The Equality Duty requires public authorities to have due regard to the need to eliminate discrimination, advance equality of opportunity and foster good relations. It supports good decision-making by ensuring that public authorities understand how different people will be affected by their activities, so that services are appropriate and accessible to all, and meet different people’s needs.

To assist public authorities in the better performance of the Equality Duty, the Government have today laid before Parliament for approval the Equality Act 2010 (Specific Duties) Regulations 2011. These regulations will promote the better performance of the Equality Duty by requiring those public authorities to publish:

equality objectives, at least every four years;

information to demonstrate their compliance with the Equality Duty, at least annually.

The latter will need to include, in particular, information relating to their employees (for authorities with 150 or more staff) and others affected by their policies and practices, such as service users.

The publication of this information will ensure that public authorities are transparent about their performance on equality.
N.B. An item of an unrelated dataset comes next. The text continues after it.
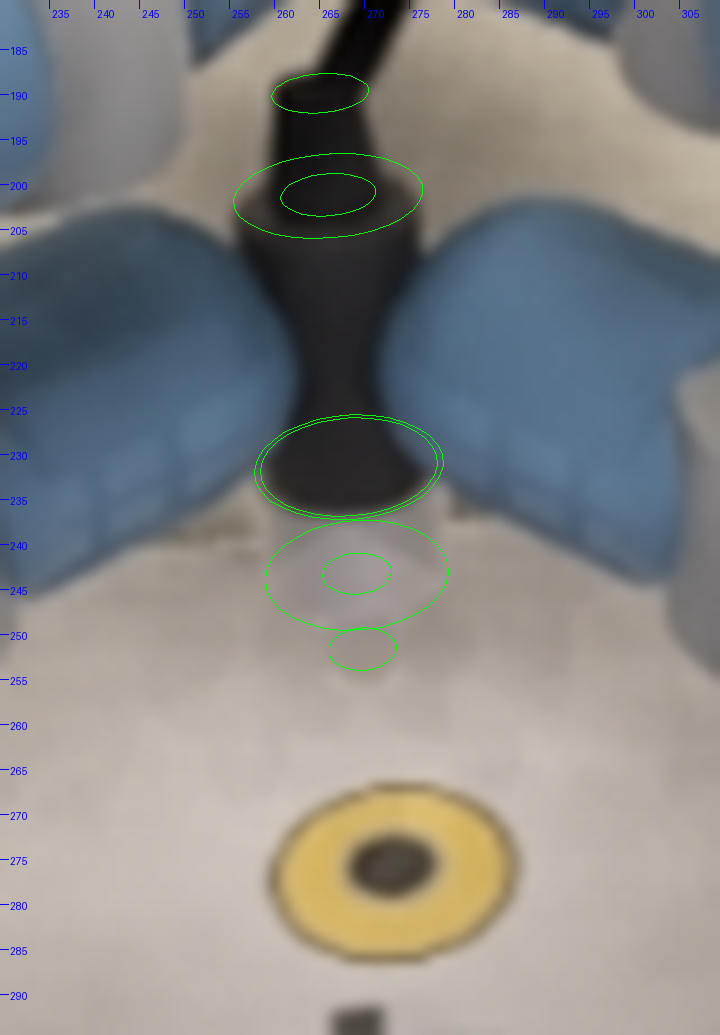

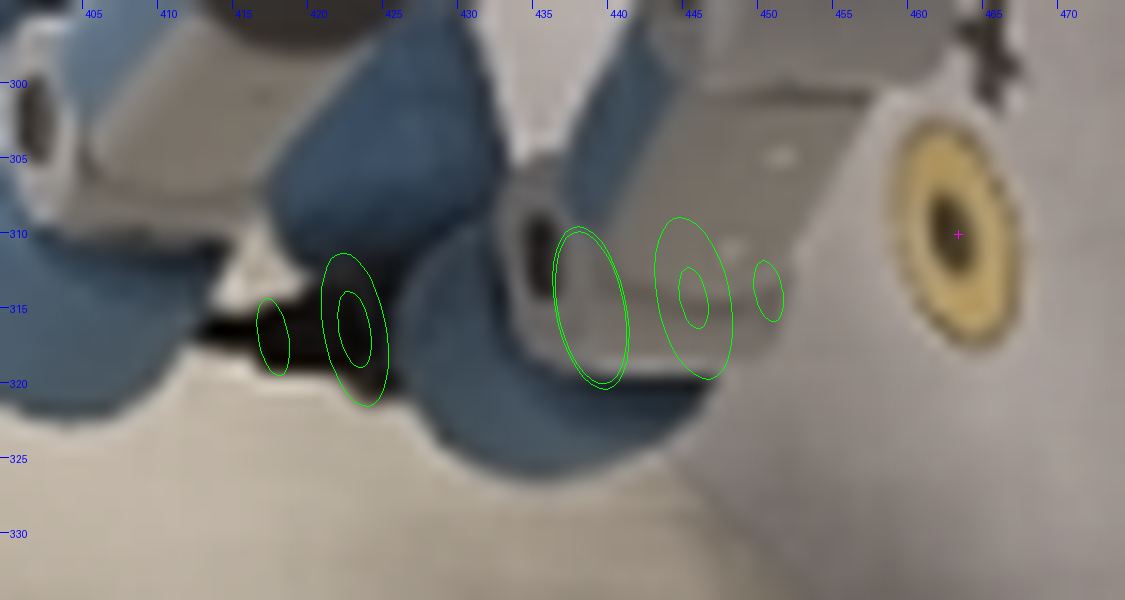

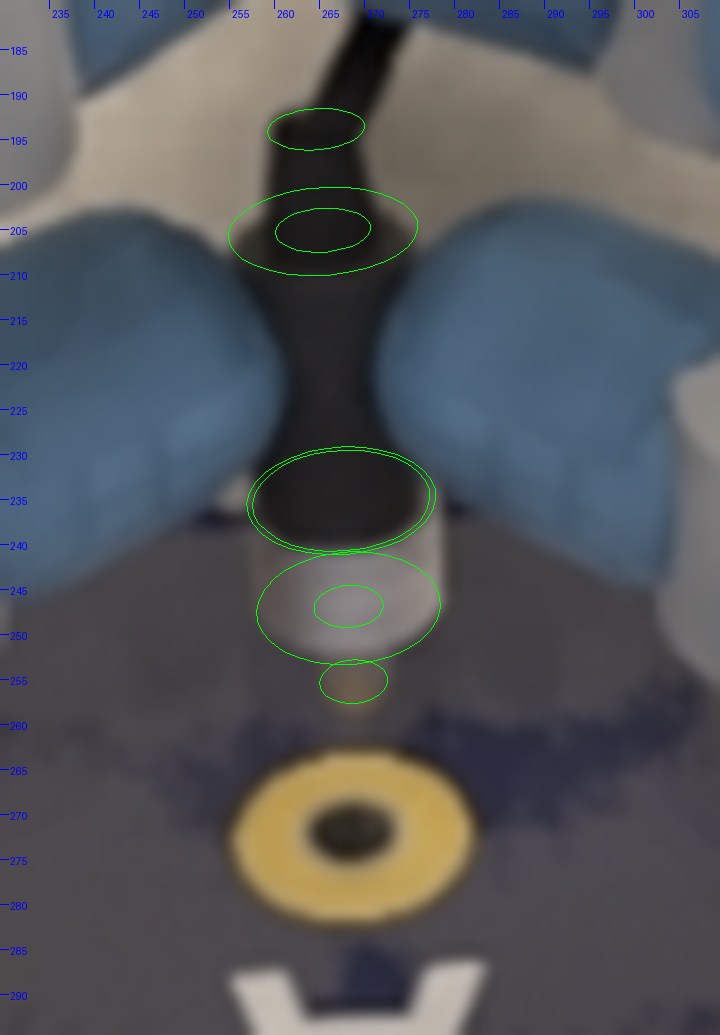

This transparency will drive the better performance of the Equality Duty without burdening public authorities with unnecessary bureaucratic processes, or the production of superfluous documents. Public authorities will have flexibility in deciding what information to publish, and will be held to account by the people they serve.

With the exception of schools, public authorities will be required to publish relevant information demonstrating their compliance by 31 January 2012, and their first equality objectives by 6 April 2012. Schools will be required to publish both their information and their equality objectives by 6 April 2012.

The Government will work closely with the Equality and Human Rights Commission to ensure that clear non-statutory guidance is available to public authorities to help them to comply with these regulations.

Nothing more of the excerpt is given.